Single by Mike + The Mechanics

from the album Living Years
- B-side: "Nobody Knows"
- Released: 17 October 1988
- Length: 4:48
- Label: Atlantic, WEA
- Songwriters: BA Robertson, Mike Rutherford
- Producers: Christopher Neil, Mike Rutherford

Mike + The Mechanics singles chronology
| "Hanging by a Thread" (1986) | "Nobody's Perfect" (1988) | "Living Years" (1988) |

= Nobody's Perfect (Mike + The Mechanics song) =

"Nobody's Perfect" is a song written by BA Robertson and Mike Rutherford, and recorded by Rutherford's rock band Mike + The Mechanics. It was released in October 1988 as the first single from their album Living Years. The single reached the singles chart in several countries, including Australia, Canada, the United Kingdom, and the United Kingdom.
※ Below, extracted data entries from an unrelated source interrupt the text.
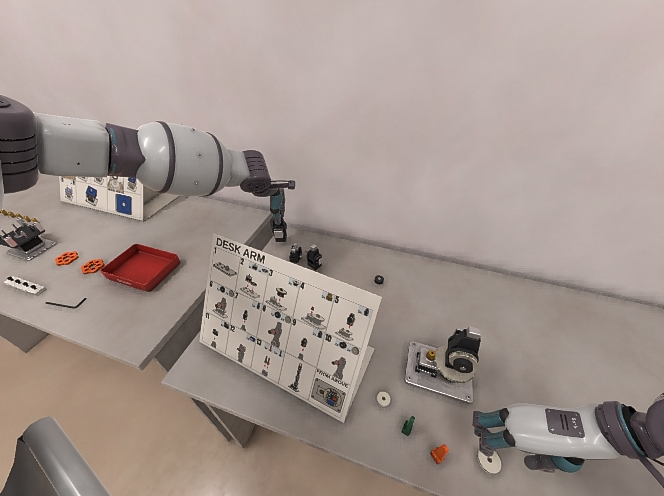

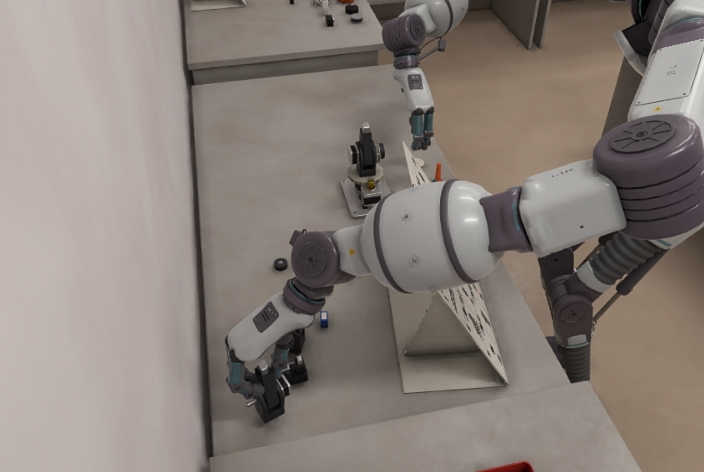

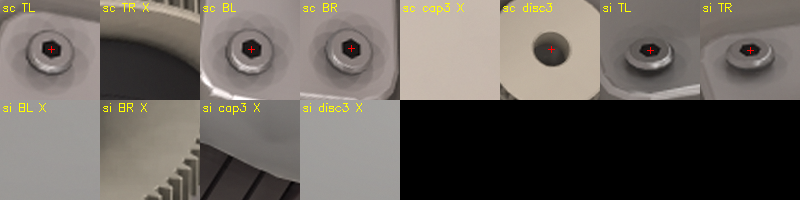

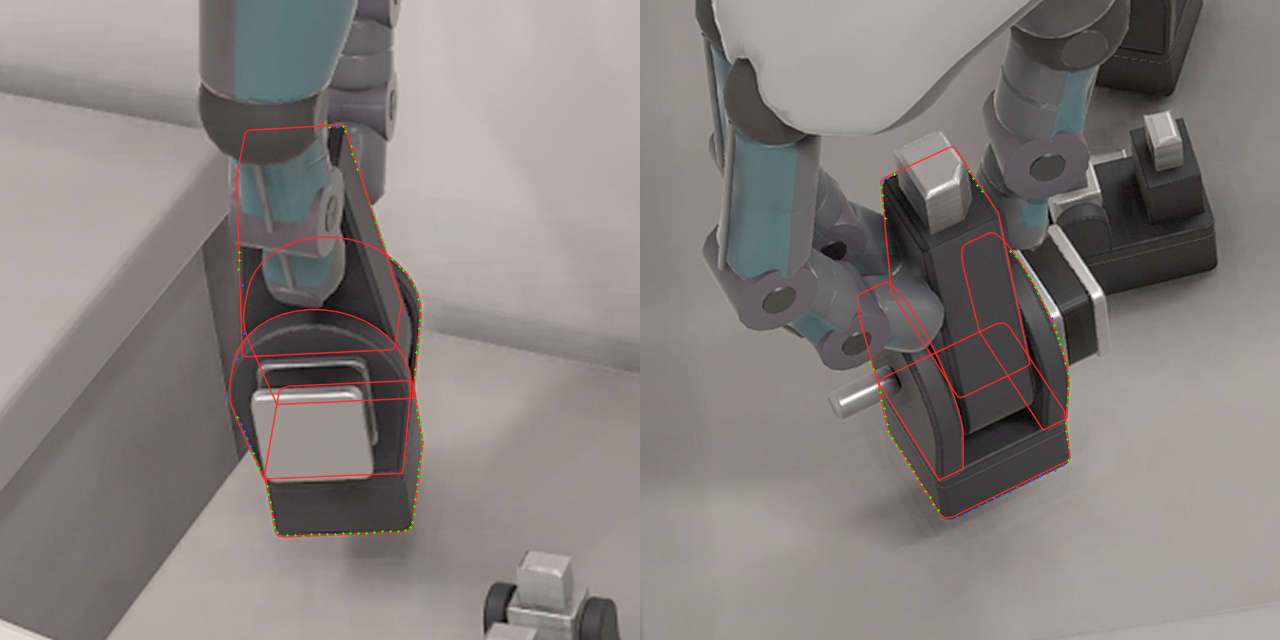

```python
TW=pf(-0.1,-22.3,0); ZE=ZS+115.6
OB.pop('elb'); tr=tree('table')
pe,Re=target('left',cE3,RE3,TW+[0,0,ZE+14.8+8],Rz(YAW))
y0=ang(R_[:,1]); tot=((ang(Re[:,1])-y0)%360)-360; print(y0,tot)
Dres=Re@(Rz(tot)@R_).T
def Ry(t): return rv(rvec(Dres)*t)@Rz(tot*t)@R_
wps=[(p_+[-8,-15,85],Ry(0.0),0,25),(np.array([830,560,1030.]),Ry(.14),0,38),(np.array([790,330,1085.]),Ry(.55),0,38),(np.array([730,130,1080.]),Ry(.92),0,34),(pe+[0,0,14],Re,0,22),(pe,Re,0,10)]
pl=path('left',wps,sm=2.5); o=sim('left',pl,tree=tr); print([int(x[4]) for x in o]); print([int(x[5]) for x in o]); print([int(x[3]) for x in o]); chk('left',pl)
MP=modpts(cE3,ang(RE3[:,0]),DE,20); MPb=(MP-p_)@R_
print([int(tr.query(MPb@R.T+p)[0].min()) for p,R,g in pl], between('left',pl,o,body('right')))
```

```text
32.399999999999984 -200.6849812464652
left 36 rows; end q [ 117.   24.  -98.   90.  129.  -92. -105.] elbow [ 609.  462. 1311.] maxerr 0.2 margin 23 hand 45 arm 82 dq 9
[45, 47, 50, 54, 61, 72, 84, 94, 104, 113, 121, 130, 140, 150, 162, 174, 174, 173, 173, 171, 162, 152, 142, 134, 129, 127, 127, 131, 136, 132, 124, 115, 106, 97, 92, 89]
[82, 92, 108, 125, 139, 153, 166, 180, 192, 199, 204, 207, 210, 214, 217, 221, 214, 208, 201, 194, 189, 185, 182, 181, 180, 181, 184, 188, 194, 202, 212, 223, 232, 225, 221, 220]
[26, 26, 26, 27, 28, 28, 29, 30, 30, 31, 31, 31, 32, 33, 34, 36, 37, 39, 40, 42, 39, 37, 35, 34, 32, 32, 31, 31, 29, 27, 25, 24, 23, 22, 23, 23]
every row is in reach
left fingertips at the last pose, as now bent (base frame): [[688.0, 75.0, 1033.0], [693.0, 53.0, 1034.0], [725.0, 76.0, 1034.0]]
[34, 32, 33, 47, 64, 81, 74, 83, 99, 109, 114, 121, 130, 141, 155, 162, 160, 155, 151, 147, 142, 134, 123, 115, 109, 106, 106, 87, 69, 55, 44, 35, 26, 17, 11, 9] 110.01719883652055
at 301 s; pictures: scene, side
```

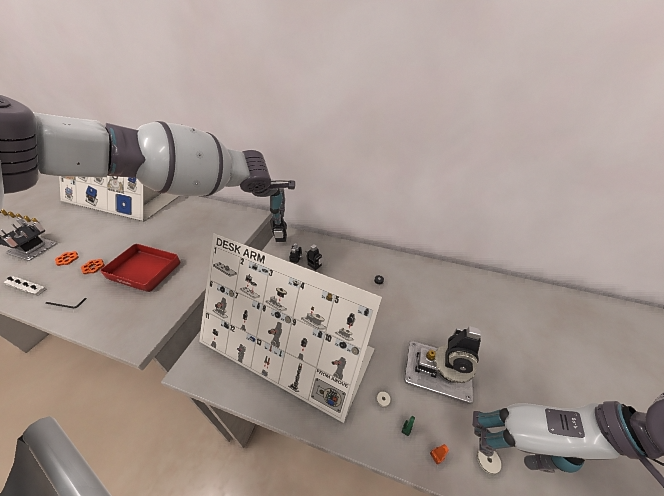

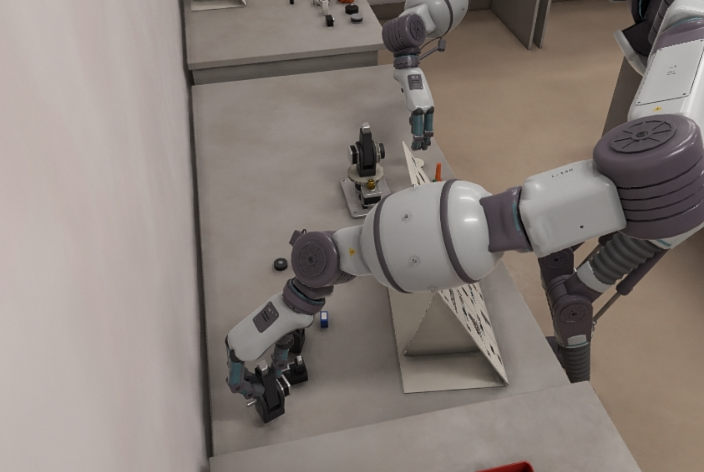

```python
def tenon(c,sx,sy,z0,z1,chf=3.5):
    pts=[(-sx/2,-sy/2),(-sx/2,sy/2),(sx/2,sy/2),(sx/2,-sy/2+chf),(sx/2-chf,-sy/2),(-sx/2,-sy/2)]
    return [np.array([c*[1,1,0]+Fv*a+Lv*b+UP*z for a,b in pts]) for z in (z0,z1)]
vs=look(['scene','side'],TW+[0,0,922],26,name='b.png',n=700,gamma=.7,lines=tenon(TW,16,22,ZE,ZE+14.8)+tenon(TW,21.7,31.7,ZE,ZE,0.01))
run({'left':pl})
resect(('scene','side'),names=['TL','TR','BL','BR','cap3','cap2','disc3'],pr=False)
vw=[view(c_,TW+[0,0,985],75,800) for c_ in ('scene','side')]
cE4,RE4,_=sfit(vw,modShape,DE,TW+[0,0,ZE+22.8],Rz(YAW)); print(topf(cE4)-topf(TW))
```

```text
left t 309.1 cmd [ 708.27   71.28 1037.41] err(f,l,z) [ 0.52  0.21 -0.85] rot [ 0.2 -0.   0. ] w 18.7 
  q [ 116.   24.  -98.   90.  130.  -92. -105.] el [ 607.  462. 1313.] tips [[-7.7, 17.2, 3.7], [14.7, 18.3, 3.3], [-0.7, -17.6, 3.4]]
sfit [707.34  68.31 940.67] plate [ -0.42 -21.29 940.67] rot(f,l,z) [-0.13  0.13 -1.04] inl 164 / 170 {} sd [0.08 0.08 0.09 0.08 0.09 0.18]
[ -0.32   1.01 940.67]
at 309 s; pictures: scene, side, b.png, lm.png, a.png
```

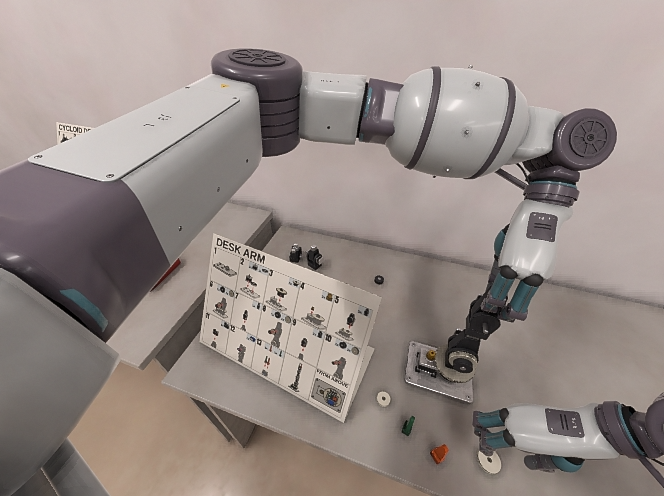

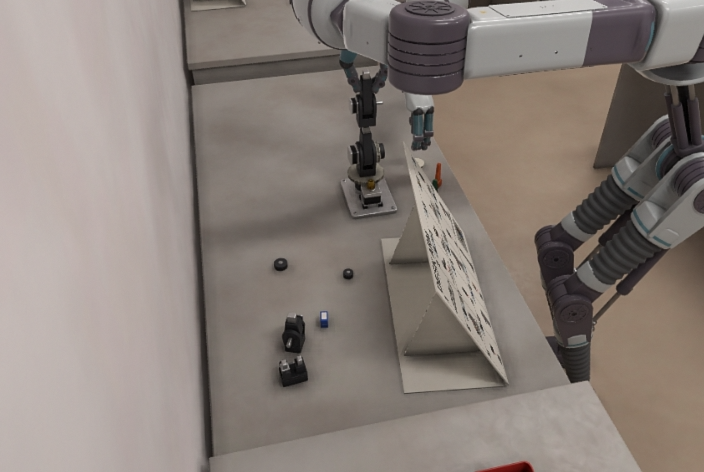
A music video for the song was directed by Jim Yukich and depicts the band performing in a stock exchange.

==Release==
In the United Kingdom, "Nobody's Perfect" was released by WEA on 17 October 1988, with all editions coming in a picture sleeve and featuring "Nobody Knows" as the B-side. The twelve-inch single also included "All I Need Is a Miracle" as an additional B-side. The following month, "Nobody's Perfect" peaked at No. 80 on the UK singles chart during its third and final week on the listing.

During the week of 28 October 1988, Radio & Records reported that 90 album oriented rock stations in the United States had added the song to their playlists. By the following week, 76% of radio stations in that format had included the song in their rotation. It later went on to peak at No. 3 on the Billboard Album Rock Tracks chart.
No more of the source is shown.